Why the PECS system should only be used for temporary relief

There is no doubt that the Picture Exchange Communication System (PECS) system is very efficient. It allows the child to communicate a need and understand the adult’s request, and consequently reduces the frustration of both people.

However, when the child is not deaf, we recommend that any replacement for complex verbal communication should be a temporary approach. This article aims to present some of the research foundation for our recommendation.

There can be many reasons why a person is not able to enunciate, ranging from an impairment of the cranial nerves or vagal system, to cortical damage, or damage to the auditory receptors to name only a few. Mendability’s goal is to help the child to express their needs and emotions vocally by repairing the damaged brain functions.

The PECS system was officially introduced as a tool in speech therapy at the end of 2000. It has great value but can only be considered as a temporary measure because of its inherent risks.

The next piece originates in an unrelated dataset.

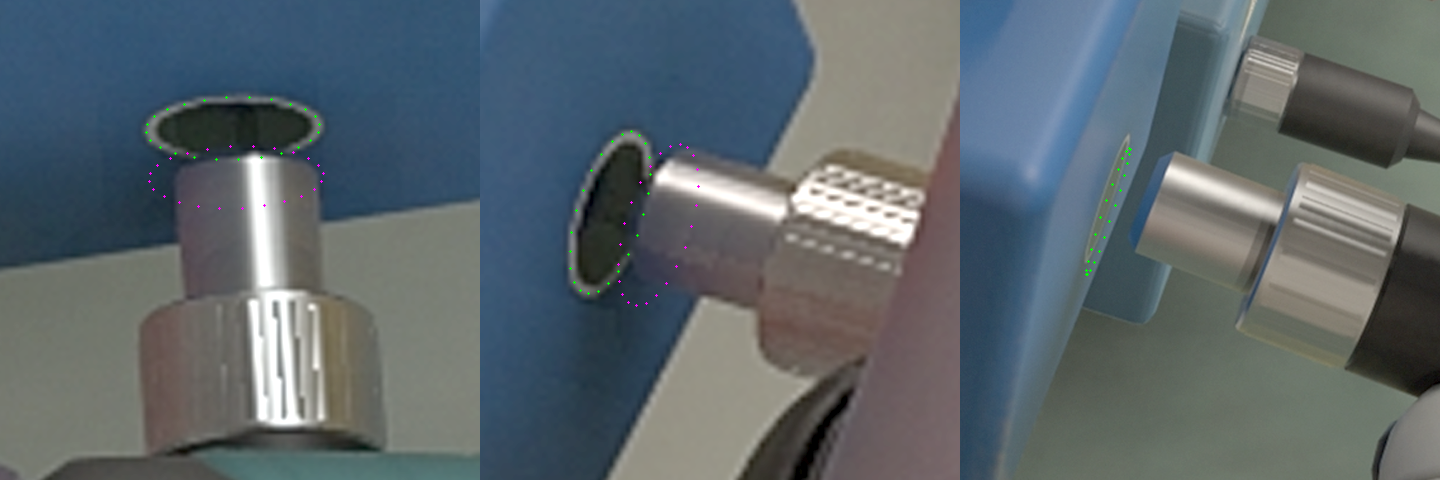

The brain of a child with speech delay is different in morphology, organization and level of activity from the brain of a child with no speech delay. This was discovered in the first ever study of speech delay using fMRI conducted by Dr Atman (2003) at the Chicago Hospital. He concludes:

Speech-delayed children aged 4 years and older demonstrated a statistically significant increase in right temporal dominance activation, compared with controls (44% vs. 86%). (To be noted here that speech is dominantly processed on the left side of the brain).

Those children also had a statistically significant decrease in total brain activation, compared with controls (46% vs. 82%).

Based on these findings, we can expect that children with speech delay will not be able to access naturally and develop their  speech areas, which will lead to a constantly increasing deficit unless the initial damage is mended.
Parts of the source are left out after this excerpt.